結果を図８に示す。図８からわかるように、培養５日目にて、(b)メバロン酸添加群では、HMG-CoA還元酵素阻害剤添加による細胞増殖抑制効果が解消された。またメバロン酸 1mMの添加に加えてFasudil 10μMを添加した(c)Fasudil併用群では、メバロン酸添加にもかかわらず(a)シンバスタチン添加群と同様に、対照群と比べてDPSCの細胞増殖が抑制された。

（１）と（２）の実験結果から、HMG-CoA還元酵素阻害剤によってメバロン酸の産生を抑止することによってDPSCの細胞増殖が抑制されることがわかる。

すなわち、実験例１〜３の結果から、体内でのコレステロール合成経路において、HMG-CoA還元酵素の作用を阻害してメバロン酸の産生を阻止する作用を有する物質、すなわちHMG-CoA還元酵素阻害剤は、象牙芽細胞分化誘導剤ならびに象牙質再生促進剤として有用であるといえる。

実験例４ BMPの細胞増殖抑制に与える影響の検討
実験例１（２）の方法において、歯髄幹細胞(DPSC)の培養を、(a) HMG-CoA還元酵素阻害剤（スタチン添加群）、（b）HMG-CoA還元酵素阻害剤により誘導されることが報告されているBMP-2（BMP-2添加群）、(c)BMPの阻害薬であるNoggin（R&D systems）（Noggin添加群）、(d) HMG-CoA還元酵素阻害剤とNoggin（スタチン・Noggin添加群）、(e) BMP-2とNoggin（BMP-2・Noggin添加群）の存在下で行い、DPSCの細胞数を細胞培養0、3、5日目にMTS法にて計測を行った。

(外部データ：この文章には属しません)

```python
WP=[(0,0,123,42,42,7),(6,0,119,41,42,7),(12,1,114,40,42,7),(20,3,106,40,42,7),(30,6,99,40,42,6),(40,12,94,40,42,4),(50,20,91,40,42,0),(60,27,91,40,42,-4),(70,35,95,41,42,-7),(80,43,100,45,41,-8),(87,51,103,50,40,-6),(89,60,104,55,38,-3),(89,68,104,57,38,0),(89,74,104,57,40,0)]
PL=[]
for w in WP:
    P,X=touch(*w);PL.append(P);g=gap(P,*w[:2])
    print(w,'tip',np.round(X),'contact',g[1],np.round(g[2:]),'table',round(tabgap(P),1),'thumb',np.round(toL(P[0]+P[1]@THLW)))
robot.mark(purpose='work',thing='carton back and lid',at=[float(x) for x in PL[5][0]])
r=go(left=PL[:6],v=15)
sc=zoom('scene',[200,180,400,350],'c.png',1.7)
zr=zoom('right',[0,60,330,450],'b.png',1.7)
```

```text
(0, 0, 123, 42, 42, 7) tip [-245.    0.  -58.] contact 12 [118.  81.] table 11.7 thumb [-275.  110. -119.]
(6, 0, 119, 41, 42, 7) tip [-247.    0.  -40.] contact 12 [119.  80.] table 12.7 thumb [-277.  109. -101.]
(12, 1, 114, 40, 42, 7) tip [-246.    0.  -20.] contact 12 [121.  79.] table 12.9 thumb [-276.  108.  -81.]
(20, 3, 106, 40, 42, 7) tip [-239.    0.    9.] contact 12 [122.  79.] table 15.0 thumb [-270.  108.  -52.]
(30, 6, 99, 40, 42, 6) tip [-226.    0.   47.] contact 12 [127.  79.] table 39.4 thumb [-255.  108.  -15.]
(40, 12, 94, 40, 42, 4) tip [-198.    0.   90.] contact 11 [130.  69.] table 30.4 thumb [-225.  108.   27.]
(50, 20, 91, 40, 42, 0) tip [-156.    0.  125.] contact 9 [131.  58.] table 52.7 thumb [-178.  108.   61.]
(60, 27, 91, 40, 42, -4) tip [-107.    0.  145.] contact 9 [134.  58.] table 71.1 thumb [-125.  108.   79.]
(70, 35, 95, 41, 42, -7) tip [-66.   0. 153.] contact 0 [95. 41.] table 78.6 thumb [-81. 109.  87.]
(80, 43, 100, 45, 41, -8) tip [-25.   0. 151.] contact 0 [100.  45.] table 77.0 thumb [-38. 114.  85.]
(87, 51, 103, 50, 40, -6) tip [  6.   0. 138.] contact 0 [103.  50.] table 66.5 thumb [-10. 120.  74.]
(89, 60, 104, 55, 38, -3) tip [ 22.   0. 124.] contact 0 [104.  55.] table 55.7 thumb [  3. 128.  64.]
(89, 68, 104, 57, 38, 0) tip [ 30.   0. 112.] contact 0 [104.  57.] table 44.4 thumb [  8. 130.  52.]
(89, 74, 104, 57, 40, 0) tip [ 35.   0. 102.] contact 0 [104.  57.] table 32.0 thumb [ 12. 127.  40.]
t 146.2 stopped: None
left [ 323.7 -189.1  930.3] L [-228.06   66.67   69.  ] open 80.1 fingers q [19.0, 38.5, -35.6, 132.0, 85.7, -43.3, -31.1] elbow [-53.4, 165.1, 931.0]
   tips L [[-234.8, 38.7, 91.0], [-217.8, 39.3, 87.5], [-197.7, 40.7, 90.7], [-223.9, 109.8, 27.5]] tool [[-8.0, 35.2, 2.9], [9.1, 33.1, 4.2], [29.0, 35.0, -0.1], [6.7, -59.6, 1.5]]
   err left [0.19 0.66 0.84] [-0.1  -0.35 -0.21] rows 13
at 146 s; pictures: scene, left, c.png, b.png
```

本発明の臨床応用例として、コラーゲンゲルなどのキャリアーまたは歯科分野で使用されている充填材などにHMG-CoA還元酵素阻害剤を含浸させて、これを露髄面に配置または充填することが考えられる。こうすることによって、歯髄の細胞を象牙質へ分化誘導することができ、その結果、象牙質の再生を図ることが可能になる。

Claims

HMG-CoA還元酵素阻害剤を有効成分とする象牙質形成促進剤。
HMG-CoA還元酵素阻害剤が、プラバスタチン、シンバスタチン、フルバスタチン、アトルバスタチン、ロスバスタチン、メバスタチン、ロバスタチン、ピタバスタチン、およびこれらの塩からなる群から選択される少なくとも１つである請求項１に記載する象牙質形成促進剤。
HMG-CoA還元酵素阻害剤を有効成分とする象牙質形成覆髄材。
HMG-CoA還元酵素阻害剤が、プラバスタチン、シンバスタチン、フルバスタチン、アトルバスタチン、ロスバスタチン、メバスタチン、ロバスタチン、ピタバスタチン、およびこれらの塩からなる群から選択される少なくとも１つである、請求項２に記載する象牙質形成覆髄材。
象牙芽細胞に分化可能な細胞を、HMG-CoA還元酵素阻害剤の存在下で培養する工程を含む、象牙芽細胞の製造方法。
象牙芽細胞に分化可能な細胞が、歯髄幹細胞、歯乳頭由来幹細胞、および象牙芽細胞前駆細胞からなる群から選択される少なくとも１つである、請求項５に記載する象牙芽細胞の製造方法。
0.1〜10μM濃度のHMG-CoA還元酵素阻害剤の存在下で培養することを特徴とする、請求項５に記載する象牙芽細胞の製造方法。
HMG-CoA還元酵素阻害剤が、プラバスタチン、シンバスタチン、フルバスタチン、アトルバスタチン、ロスバスタチン、メバスタチン、ロバスタチン、ピタバスタチン、およびこれらの塩からなる群から選択される少なくとも１つである、請求項５に記載する象牙芽細胞の製造方法。
請求項５に記載する方法で得られた象牙芽細胞を含む、歯科治療材。
HMG-CoA還元酵素阻害剤の象牙質形成促進剤または象牙質形成覆髄材の有効成分としての使用。